There's only one-way to reduce body fat: you must create a calorie deficit. But oversimplifying the way we think about calorie-counting diets or calorie-consuming exercise isn't the way to accomplish that. Instead, by far the most effective approach is emphasising optimal nutrition in combination with improved fitness to build metabolism and encourage the body to burn more calories even while at rest.

When it comes to weight loss, caloric intake does matter. Put too much of anything in your body and it will halt your weight-loss efforts, but calorie cutting alone is not a particularly effective or sustainable approach.

First, focusing excessively on caloric intake can discourage you from eating enough of the right things: healthy fats, proteins, vegetables and legumes. Fail to provide enough calories and nutrition to support your body's basic needs, and you can actually lower your metabolism, encouraging your body to put on even more weight over time.

If you want to lose weight and keep it off, then you have to emphasise good nutrition first, making sure that the quality of the calories you eat is high and that you are eating enough of the right things to boost your body's energy, vitality and metabolism.

Second, you need to focus equally on the calorie-burning side of the equation, boosting your metabolic rate and building muscle through a well-designed exercise or activity programme.

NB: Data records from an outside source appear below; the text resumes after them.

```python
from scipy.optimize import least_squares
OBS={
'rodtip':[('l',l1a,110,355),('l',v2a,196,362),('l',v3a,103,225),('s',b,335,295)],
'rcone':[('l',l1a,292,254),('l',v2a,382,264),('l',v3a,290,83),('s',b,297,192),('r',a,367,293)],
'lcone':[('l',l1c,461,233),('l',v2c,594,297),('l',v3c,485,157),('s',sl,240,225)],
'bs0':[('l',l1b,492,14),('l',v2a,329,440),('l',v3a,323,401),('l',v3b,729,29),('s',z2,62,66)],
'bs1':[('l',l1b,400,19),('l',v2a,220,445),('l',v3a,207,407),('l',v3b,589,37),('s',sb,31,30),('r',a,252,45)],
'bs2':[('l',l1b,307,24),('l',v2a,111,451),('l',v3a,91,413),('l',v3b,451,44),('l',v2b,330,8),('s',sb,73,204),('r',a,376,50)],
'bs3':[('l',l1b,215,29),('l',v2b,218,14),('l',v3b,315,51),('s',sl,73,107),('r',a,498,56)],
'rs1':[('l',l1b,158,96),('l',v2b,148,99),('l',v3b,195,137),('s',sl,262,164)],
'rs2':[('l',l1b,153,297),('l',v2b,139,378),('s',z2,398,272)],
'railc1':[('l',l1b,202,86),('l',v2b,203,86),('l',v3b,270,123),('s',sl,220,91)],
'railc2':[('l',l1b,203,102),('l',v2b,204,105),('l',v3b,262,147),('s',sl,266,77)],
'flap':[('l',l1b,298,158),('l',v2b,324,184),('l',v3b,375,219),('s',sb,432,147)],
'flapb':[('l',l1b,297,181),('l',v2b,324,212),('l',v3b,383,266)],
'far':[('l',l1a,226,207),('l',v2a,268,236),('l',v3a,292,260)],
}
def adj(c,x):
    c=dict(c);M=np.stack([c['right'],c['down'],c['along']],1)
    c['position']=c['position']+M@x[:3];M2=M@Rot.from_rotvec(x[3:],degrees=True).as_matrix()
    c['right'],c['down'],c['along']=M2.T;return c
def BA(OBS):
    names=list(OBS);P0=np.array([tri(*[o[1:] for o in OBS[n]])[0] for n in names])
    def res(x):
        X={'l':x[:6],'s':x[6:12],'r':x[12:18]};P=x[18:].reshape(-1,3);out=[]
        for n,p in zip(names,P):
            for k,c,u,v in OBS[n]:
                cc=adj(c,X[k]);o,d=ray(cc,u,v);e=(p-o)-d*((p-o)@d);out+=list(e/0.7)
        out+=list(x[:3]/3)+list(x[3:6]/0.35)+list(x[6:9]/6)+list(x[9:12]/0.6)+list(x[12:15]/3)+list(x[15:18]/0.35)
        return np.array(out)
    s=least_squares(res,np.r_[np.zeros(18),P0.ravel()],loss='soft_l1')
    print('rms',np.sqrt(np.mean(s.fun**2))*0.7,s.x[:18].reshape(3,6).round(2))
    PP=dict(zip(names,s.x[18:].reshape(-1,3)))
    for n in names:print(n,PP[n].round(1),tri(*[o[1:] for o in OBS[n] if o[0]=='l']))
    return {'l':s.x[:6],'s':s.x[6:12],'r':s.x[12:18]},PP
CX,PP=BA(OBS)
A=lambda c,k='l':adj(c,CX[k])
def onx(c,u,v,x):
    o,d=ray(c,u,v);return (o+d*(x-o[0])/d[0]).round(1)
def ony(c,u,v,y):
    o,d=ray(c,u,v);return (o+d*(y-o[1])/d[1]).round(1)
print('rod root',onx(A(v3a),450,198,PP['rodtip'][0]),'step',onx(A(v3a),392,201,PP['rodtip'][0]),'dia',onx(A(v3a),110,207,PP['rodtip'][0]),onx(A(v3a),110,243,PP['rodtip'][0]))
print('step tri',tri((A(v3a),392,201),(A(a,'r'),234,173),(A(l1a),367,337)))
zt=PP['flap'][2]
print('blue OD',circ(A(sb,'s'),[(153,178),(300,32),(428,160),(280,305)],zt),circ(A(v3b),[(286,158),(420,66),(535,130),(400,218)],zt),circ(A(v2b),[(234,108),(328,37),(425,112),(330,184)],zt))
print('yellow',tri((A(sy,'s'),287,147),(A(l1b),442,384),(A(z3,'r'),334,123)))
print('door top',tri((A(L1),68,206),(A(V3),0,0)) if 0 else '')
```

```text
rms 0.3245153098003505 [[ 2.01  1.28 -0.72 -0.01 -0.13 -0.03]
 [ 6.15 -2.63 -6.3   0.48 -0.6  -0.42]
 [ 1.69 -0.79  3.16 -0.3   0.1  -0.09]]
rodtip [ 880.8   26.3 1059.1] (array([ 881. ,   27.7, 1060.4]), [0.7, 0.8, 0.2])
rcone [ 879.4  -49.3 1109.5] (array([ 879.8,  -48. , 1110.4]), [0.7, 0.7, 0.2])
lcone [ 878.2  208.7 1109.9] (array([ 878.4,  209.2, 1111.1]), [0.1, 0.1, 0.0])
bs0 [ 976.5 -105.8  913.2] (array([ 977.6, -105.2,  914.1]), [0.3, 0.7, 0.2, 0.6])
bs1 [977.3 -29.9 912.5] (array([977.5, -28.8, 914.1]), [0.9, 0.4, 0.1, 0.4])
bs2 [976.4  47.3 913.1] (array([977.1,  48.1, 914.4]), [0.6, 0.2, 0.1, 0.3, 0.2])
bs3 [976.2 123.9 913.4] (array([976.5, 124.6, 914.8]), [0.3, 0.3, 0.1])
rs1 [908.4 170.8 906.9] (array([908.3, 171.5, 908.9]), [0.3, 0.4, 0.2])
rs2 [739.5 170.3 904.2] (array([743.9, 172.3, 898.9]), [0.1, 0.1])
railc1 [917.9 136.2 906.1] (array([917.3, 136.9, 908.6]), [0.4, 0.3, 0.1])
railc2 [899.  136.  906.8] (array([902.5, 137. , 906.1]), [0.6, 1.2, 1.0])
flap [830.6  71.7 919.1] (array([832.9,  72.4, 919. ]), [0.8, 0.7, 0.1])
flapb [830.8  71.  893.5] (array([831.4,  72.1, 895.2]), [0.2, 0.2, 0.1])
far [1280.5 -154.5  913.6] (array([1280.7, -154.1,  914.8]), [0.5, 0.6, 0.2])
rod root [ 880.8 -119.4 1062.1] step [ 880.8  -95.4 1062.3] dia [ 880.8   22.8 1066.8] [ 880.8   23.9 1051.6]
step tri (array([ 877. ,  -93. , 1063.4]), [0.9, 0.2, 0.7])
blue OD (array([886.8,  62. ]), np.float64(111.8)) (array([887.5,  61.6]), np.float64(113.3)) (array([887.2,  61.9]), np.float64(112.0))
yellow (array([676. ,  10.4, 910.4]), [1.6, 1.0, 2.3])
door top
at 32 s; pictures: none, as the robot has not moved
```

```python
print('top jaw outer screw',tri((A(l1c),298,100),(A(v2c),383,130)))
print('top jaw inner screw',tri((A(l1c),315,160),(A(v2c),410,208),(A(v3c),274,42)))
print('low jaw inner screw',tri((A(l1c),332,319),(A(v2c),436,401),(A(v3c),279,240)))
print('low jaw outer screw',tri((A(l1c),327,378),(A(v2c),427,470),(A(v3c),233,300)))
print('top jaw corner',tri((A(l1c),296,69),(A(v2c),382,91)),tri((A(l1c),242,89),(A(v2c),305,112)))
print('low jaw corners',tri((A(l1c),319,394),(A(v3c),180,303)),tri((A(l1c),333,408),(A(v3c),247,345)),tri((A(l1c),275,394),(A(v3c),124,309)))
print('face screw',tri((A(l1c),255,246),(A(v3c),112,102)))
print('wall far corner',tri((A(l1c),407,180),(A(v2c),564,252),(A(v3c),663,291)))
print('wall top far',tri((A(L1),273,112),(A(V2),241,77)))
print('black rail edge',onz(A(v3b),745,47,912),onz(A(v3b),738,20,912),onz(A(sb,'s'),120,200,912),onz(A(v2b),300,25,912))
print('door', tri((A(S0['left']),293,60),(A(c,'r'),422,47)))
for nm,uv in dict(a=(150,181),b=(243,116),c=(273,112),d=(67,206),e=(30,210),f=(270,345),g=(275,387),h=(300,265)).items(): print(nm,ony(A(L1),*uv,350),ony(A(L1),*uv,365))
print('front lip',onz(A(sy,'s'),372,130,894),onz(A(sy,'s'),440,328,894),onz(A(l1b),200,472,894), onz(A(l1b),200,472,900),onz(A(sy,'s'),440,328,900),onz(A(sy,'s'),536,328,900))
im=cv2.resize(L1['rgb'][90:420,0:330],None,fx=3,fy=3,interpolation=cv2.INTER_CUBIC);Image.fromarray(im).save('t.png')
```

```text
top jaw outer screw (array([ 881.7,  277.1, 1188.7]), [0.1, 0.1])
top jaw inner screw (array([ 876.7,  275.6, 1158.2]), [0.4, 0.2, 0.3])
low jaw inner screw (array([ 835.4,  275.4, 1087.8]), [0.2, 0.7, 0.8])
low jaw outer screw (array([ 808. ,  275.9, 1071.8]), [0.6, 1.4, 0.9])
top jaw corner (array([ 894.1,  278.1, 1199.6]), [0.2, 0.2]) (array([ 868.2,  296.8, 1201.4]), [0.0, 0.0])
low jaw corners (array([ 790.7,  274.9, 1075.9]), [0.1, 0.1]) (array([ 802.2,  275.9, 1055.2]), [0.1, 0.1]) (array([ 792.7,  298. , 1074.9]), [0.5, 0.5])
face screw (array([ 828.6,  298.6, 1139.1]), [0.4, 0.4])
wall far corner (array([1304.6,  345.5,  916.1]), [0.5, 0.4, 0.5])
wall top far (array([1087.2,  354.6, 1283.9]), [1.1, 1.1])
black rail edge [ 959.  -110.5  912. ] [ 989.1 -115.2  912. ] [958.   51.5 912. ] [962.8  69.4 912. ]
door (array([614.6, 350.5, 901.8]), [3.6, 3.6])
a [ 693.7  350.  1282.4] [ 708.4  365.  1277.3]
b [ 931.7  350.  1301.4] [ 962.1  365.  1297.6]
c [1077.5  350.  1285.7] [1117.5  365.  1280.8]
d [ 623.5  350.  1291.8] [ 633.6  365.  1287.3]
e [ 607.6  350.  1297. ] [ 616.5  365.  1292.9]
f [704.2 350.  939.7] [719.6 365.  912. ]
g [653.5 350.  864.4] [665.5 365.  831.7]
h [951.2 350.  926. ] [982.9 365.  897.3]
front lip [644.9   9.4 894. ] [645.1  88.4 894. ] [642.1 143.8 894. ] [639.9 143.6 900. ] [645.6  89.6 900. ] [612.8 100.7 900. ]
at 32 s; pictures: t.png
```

I call this approach "24 E-max" which is simply our shorthand for "maximising 24-hour energy expenditure". The advantage of e-max is that you don't just lose weight, you get stronger, fitter, and you improve your muscle-to-fat ratio in the bargain.

The 4 Factors of 24 E-Max

I'm going to explain how to increase your total calorie expenditure by focusing primarily on two types of formal exercise: weight training and cardio. That, plus a few other neat tricks, will get you burning more calories around the clock. But first, let's look at the bigger picture by reviewing the four major e-max factors: expenditure, efficiency, enjoyability and expandability.

1. The Expenditure Factor

The simple, proven fact of body-fat reduction is that if all else remains equal and you burn more calories, you'll lose more body fat. This makes total daily energy expenditure the most critical of the four factors.

There's been a great deal of hype in recent years on what type of stored fuel your body burns ? fat or carbohydrate ? during various types of activity. In my view, there's not much point in worrying about the type of fuel burned, how it's burned or when you burn it because, in practical terms, it just doesn't have much effect on your end results. What matters is overall energy expenditure.

While low-intensity exercise burns more fat during the workout, it doesn't burn as many total calories. When you exercise at a higher intensity, you burn more carbohydrates than fat for fuel during the workout, but you burn far more calories and, therefore, more fat overall.

Fat oxidation does matter, but if you burn more carbohydrates during your workout, your body compensates over 24 hours and burns more fat later in the day, so it appears to be a wash. At the end of the day, all the calories you burned might best be considered together as one big pool of energy. The goal is to burn as many calories as you can all day long ? and keep that up consistently over time.